# Uniform circular motion attached to a spring

I'm having trouble wihh this problem I got in an exam and I got it wrong. In the problem is you have a frictionless table and a nail in the centre where a spring is attached. At the end of the spring there is a mass attached to it. The problem doesn't have numbers, $K$ is the springs constant, $L$ is its natural length, $m$ is the mass of the object attached.

The question is: where is the position of the mass so that the movement is a uniform circular motion?

I feel like this problem is very vague. I have trouble understanding and imagining how can such movement occur. So far i have this:

\begin{equation} K(L-r)=mv^2/r \end{equation}

I'm almost sure this can't be the solution because I never specify the uniformity of the motion, but I don't know how to either. Still, if I consider that the elastic force only acts in the $r$ axes, it's like I'm saying it's uniform, right? Because there's no other force component that can change velocity's magnitude...

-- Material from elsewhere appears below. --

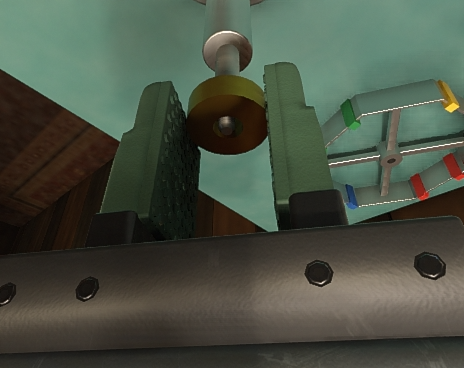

Still I'm almost sure I got it wrong because it seems too simple.

To have a perfectly circular motion, the mass needs to be at an equilibrium position such that the centripetal force is equal to the spring force.

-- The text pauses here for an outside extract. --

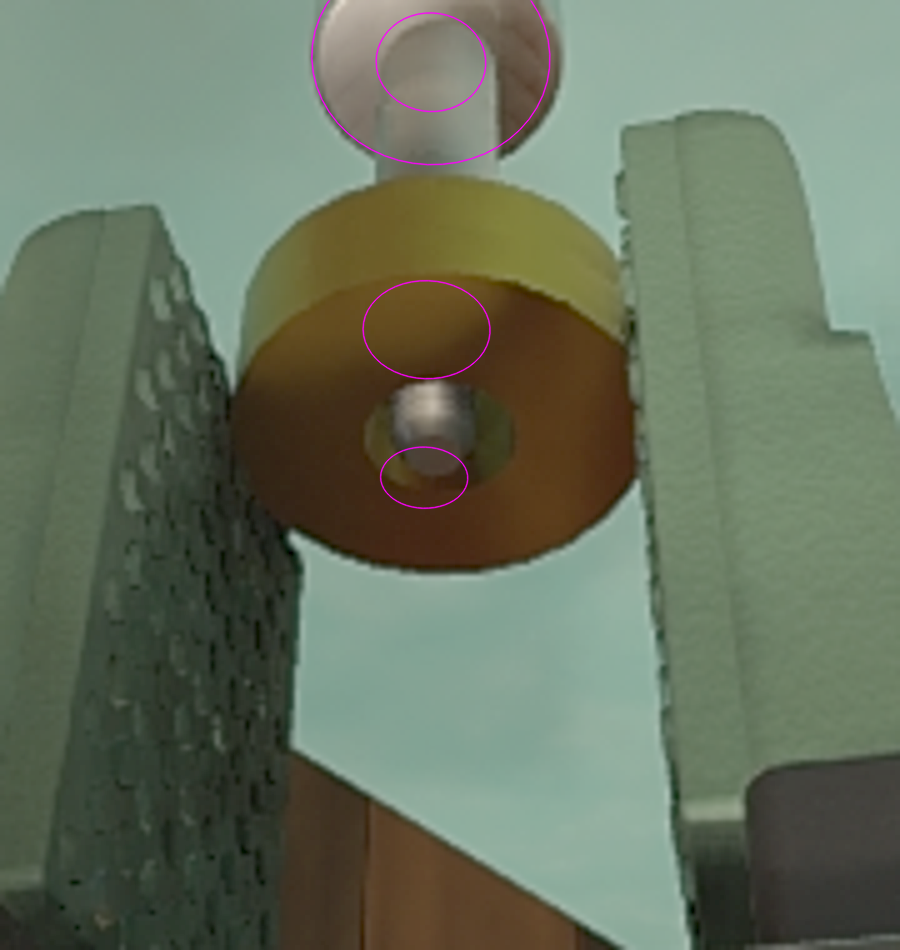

Using Hooke's law, if $x$ is the spring's elongation from equilibrium, then, the spring's force is $-Kx$.

Using centripetal equations of motions, the centripetal force is $\frac{mv^2}{r}=m\omega^2r$ where $\omega$ is the rotational speed. Here, $r=L+x$ for a stretched spring. Applying Newton's law we get:

$Kx = m\omega^2(L+x)$ and then,

$$x = \frac{m\omega^2L}{K-m\omega^2}$$

So, if the mass stands at $L+x$, the motion is perfectly circular.

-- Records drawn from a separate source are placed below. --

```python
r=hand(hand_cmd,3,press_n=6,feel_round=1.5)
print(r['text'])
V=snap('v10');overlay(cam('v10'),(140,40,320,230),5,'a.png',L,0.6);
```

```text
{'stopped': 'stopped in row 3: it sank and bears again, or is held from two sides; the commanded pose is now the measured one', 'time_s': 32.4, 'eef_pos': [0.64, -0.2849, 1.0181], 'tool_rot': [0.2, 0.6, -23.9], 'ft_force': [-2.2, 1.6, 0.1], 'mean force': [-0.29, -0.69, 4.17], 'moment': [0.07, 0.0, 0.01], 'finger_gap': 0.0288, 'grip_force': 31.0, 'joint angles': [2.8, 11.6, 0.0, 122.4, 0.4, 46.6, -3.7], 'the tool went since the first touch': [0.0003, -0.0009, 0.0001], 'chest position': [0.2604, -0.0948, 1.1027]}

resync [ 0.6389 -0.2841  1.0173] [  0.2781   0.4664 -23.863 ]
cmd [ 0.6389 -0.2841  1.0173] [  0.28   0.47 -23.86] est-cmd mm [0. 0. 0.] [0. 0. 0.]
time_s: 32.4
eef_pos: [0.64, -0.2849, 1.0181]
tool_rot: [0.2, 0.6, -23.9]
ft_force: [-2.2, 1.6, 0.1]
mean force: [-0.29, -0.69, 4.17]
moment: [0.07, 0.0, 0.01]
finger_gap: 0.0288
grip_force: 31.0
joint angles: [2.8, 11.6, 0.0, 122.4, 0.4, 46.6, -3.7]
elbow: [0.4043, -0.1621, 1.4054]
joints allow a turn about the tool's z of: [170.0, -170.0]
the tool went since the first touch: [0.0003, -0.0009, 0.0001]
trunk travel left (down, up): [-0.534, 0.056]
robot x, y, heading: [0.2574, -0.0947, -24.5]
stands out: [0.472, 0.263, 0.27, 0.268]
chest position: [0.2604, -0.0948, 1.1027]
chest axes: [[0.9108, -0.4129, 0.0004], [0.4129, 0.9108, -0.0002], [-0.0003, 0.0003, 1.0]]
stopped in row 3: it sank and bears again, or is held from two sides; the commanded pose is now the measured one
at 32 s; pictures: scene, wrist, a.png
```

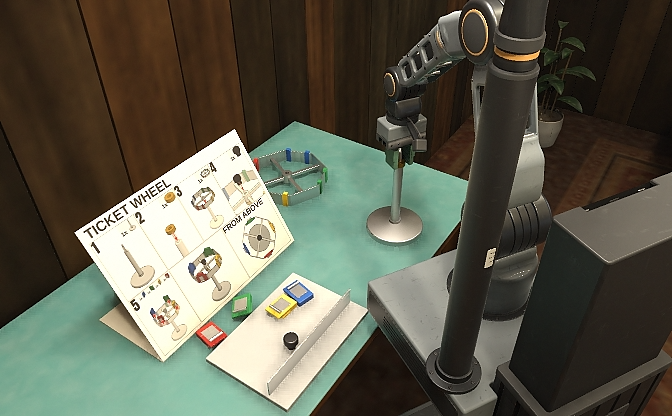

• The spring force is the force causing the centripetal acceleration and it is not an equilibrium situation because the mass is accelerating. Dec 15, 2016 at 19:16
• Indeed the mass is not in static equilibrium, but what I meant was in equilibrium in the radial direction. Jan 5, 2017 at 16:56

Anything kept on a table with a spring attached to it does not start to move on its own. So you have to give it an initial push perpendicular to the radius vector. That would elongate the spring and the spring will try to pull it back with a force. Hence the actual length of the spring would be $(r+x)$ and not $(r-x)$ as you have stated.

Also, there should be no tangential force because you state that the motion is uniform, hence its speed should not change.

And I think that the expression would be

$Kx=\frac{mv^2}{r+x}$

Where r is the length of the spring and x is the extension in the spring.

You see, if $x$ remains constant, the centripetal force will be constant and you can imagine the spring to be a string, as in string the tension remains constant for uniform circular motion and it happens in real life and thus is not vague. So similar stuff can also happen with springs!

( I hope you wont get this wrong next time in your exam :-P )

The spring needs to apply a constant inward radial force on the mass.
To do that the spring must be stretched to a length $L+x$ and not be compressed to a length $L-x$.

The inward radial force on the mass due to the spring, $Kx$, produces the centripetal acceleration of the mass, $m(L+x) \omega ^2$, and Newton,s second law $F=ma$ connects the two quantities.